There was a video game alive and flickering on the computer screen. Mark was sitting in front of it, mashing rather desperately at the buttons on a controller as a truck sped toward him on-screen. It crushed his character with a splat, and he tossed the controller aside. “The box serves the Lord of Lies!” he announced indignantly.
Ty laughed, and Julian felt something tug at his heart. The sound of his brother laughing was one of Julian’s favorite noises, in part because Ty did it so sincerely, without any attempt to cover up his laughter or any sense he should hide it. Wordplay and irony often weren’t funny to Ty, but people acting silly was, and he had an absolute and sincere amusement at the behavior of animals—Church falling off a table and trying to regain his dignity—that was beautiful to Julian.

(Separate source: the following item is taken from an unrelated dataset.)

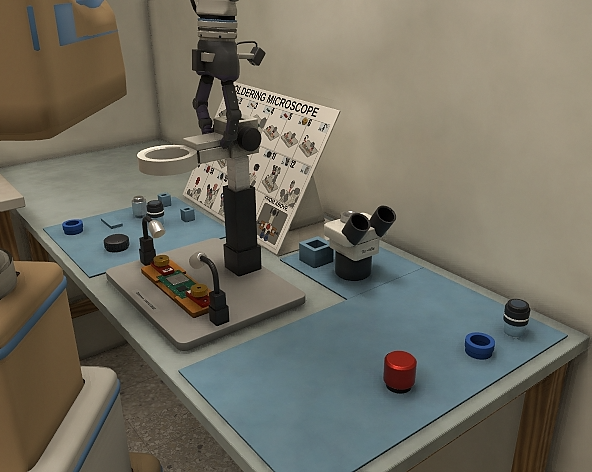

In the dead of night, lying in bed staring at his murals of thorns, Julian sometimes wished he could put down the role that required him to always be the one telling Ty he couldn’t have skunks in his room or reminding him it was time to study or coming in to shut his lights off when he was reading instead of sleeping. What if, like a normal brother, he could watch Sherlock Holmes movies with Ty and help him collect lizards without worrying that they were going to escape and run through the Institute? What if?
Julian’s mother had always stressed the difference between doing something for someone and giving them the tools to do it themselves. It was how she had taught Julian to paint. Julian had always tried to do that for Ty, too, though it had often seemed like he was feeling his way in the dark: making books, toys, lessons that seemed tailored to the special way Ty thought—was it the right thing to do? He thought it had helped. He hoped. Sometimes hope was all you had.

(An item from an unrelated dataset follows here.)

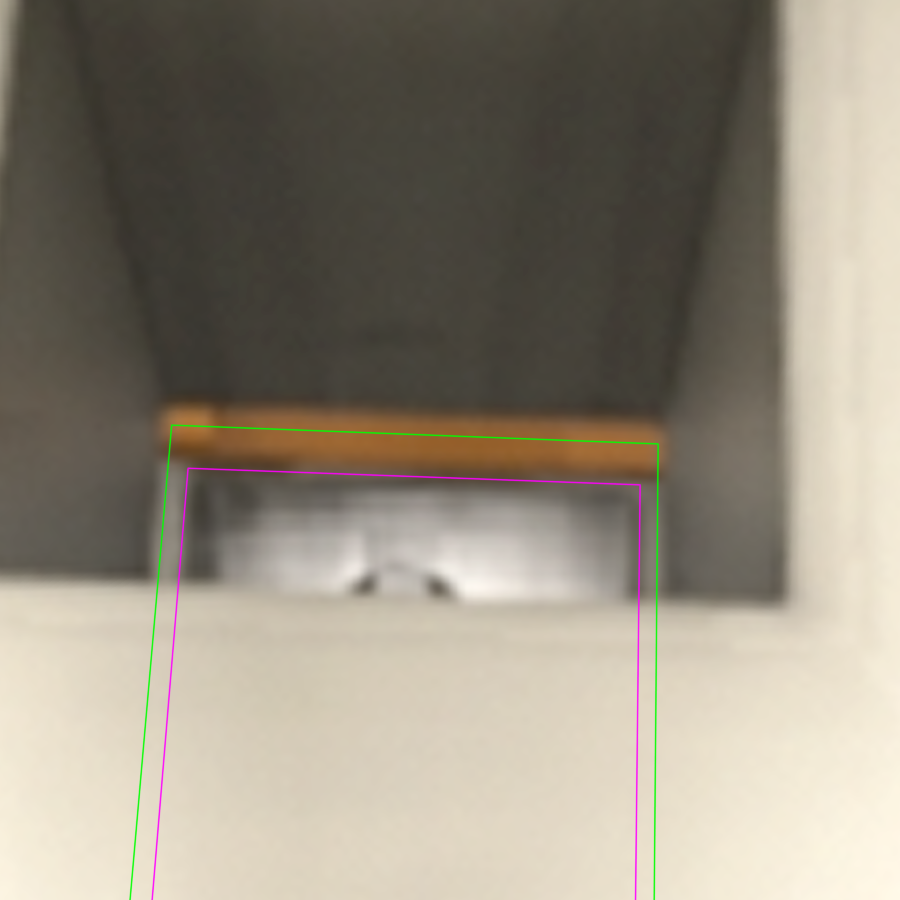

Hope, and watching Ty. There was a pleasure in seeing Ty become more himself, need help and guidance less and less. Yet there was a sadness, too, for the day his brother wouldn’t need him anymore. Sometimes, in the depths of his heart, Julian wondered if Ty would want to spend time with him at all, once that day had come—with the brother who was always making him do things and was no fun at all.
“It’s not a box,” Ty said. “It’s a controller.”
“Well, it lies,” said Mark, turning around in his chair. He saw Julian, leaning in the doorway, and nodded. “Well met, Jules.”
Julian knew this was a faerie greeting and struggled internally not to point out to Mark that they’d already met that morning in the kitchen, not to mention several thousand times before that. He won over his baser impulses, but just barely. “Hi, Mark.”
“Is everything all right?”
Julian nodded. “Could I talk to Ty for a second?”
Tiberius stood up. His black hair was messy, getting too long. Julian reminded himself to schedule a haircut for both twins. Another thing to add to the calendar.
Ty came out into the corridor, pulling the computer room door shut behind him. His expression was wary. “Is this about the skunk? Because Livvy took it back outside.”
Julian shook his head. “It’s not about the skunk.”
Ty lifted his face. He’d always had delicate features, more elfin than Helen or Mark’s. His father had said he was a throwback to earlier generations of Blackthorns, and he looked not unlike some of the family portraits in the dining room they rarely used, slender Victorian men in tailored clothes with porcelain faces and black, curling hair. “Then what is it?”
Julian hesitated. The whole house was still. He could hear the faint crackle of the computer on the other side of the door.
He had thought about asking Ty to look into the poison that he had been shot with. But that would require him to say, I was dying. I should be dead. The words wouldn’t come. They were like a dam, and behind them were so many other words: I’m not sure about anything. I hate being in charge. I hate making the decisions. I’m terrified you’ll all learn to hate me. I’m terrified of losing you. I’m terrified of losing Mark. I’m terrified of losing Emma. I want someone to take over. I’m not as strong as you think. The things I want are wrong and broken things to want.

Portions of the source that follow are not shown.